India’s Supreme Court orders expedited trials for perpetrators of Gujarat pogrom

 

Seven years after the anti-Muslim pogrom in the west Indian state of Gujarat, India’s Supreme Court has ordered “fast track” or expedited trials of the perpetrators and abettors of the February-March 2002 communal massacre.

Close to 2,000 people, the vast majority of them Muslims, lost their lives, thousands of others were injured, and at least 100,000 more were rendered homeless at the hands of mobs mobilized by Hindu supremacists vowing vengeance for a Feb. 27, 2002, train fire in the town of Godhra. Fifty-seven people perished in the Godhra train fire, many of them right-wing Hindu activists returning from a pilgrimage to Ayodhya.     

In its May 1 ruling, India’s highest court ordered the previously constituted Special Investigation Team (SIT) to file criminal charges against anyone who played a role in the 2002 anti-Muslim pogrom.

This ruling was preceded by a directive to the SIT on April 27 to investigate the role that Gujarat’s Bharatiya Janata Party (BJP) Chief Minister Narendra Modi and 61 other officials played in instigating, organizing, and otherwise facilitating the anti-Muslim pogrom.

That Modi bears political and criminal responsibility for the massacre is incontrovertible. Before any investigation into the Godhra fire had been conducted, he publicly declared it an attack on Hindus, implied that Muslims were collectively responsible for this attack, and called for a day of “protest.” All of this is a matter of public record. But there is also a growing body of evidence that shows what many have long suspected—behind the scenes, Modi abetted the massacre by instructing police not to impede the Hindu mobs and by communicating to Hindu supremacist organizations that they were to be allowed to run amuck.  

The May 1 ruling came in response to a legal challenge that the National Human Rights Commission (NHRC—a government body) had mounted against the Gujarat government five years before—that is, in 2003. In that challenge, the NHRC asserted that it would be impossible for the victims of the 2002 pogrom to obtain any justice in Gujarat, as all of the institutions in the state—including the courts, the prosecutors, and the police—were complicit in abetting and/or protecting the perpetrators of the most deadly communal attack on India’s Muslim minority since the 1947 partition of the subcontinent into a predominantly Hindu India and a Muslim Pakistan.

The Supreme Court has now directed the Gujarat High Court to set up “fast-track courts” to try cases relating to the Gujarat pogrom, including a dozen or so especially important and contentious cases that have long been held in abeyance. It further directed the SIT to strictly supervise the conduct of the trials and oversee the day-to-day workings of these special courts.

While the Supreme Court spurned the NHRC’s call for these key cases to be tried out of the state, its ruling was nonetheless widely seen as a severe indictment of Gujarat courts, police and prosecutors, who have been accused of letting scores of the guilty escape prosecution due to incompetence, corruption, or political bias.

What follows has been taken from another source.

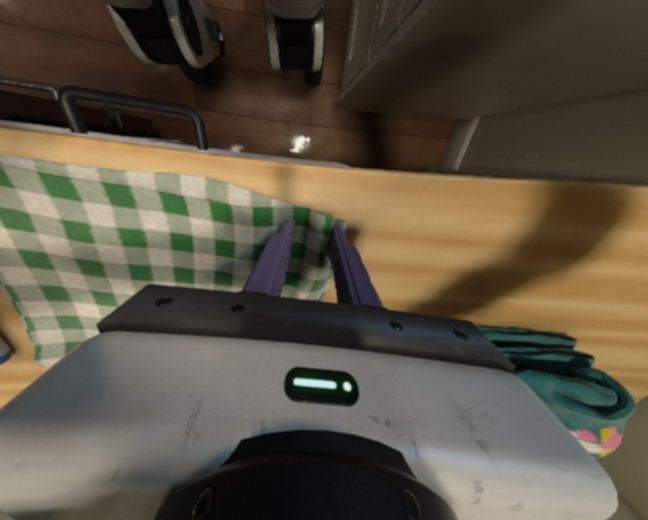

The April 27 directive to investigate Narendra Modi and others came in response to a legal complaint filed by the wife of Iqbal Ehsan Jaffri, a Congress Party member of 

India’s parliament who was hacked to death by a Hindu mob in February 2002. 

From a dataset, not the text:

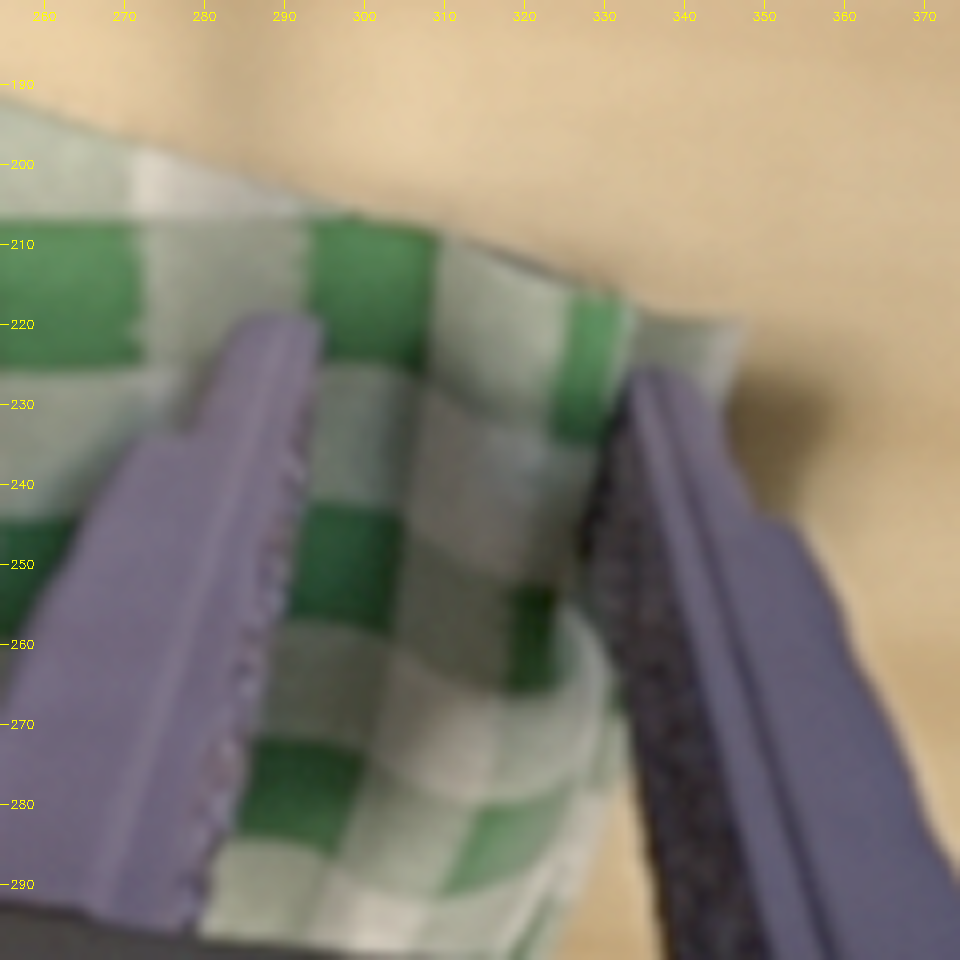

Jaffri’s widow, Jakia Nasim Ahesan, had demanded in June 2006 that the Gujarat police register criminal cases against more than 60 persons, including Modi, about whom there were credible reports of their having aided and abetted the pogrom. Her demands were based upon sworn affidavits and other accounts from eyewitnesses.

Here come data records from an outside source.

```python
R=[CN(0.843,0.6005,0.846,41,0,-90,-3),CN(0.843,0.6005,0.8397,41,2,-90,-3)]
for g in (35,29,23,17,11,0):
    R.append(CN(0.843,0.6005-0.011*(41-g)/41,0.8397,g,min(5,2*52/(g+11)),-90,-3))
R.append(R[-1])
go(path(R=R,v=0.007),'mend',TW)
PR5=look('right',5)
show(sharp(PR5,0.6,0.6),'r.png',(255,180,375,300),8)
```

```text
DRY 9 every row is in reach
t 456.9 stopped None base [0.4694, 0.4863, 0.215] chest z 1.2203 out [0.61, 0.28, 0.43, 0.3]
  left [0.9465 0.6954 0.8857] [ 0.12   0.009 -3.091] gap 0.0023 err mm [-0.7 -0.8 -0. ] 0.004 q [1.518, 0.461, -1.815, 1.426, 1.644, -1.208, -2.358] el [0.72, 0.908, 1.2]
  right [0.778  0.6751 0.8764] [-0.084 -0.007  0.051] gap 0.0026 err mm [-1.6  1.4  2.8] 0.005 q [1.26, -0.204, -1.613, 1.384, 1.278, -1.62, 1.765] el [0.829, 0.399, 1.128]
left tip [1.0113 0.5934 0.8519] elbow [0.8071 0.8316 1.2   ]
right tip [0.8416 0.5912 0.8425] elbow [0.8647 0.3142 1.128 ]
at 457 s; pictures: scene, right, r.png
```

Upon the rejection of her demands by the Gujarat police and later by the Gujarat High Court in November 2007, Ms. Ahesan, in March 2008, took her complaint to the Supreme Court.

Also in March 2008, the Supreme Court, in response to the complaint filed by the NHRC in 2003, constituted a five-member SIT to probe into the dozen or so prominent cases of communal killings that were the focus of the NHRC’s action.

The NHRC action had been prompted by the acquittal of all the 21 accused in the infamous Best Bakery case—the burning alive of 14 people in a family-owned bakery. 

The acquittal came after several Muslim witnesses, clearly in fear for their lives, retracted their testimony or failed to appear at the trial.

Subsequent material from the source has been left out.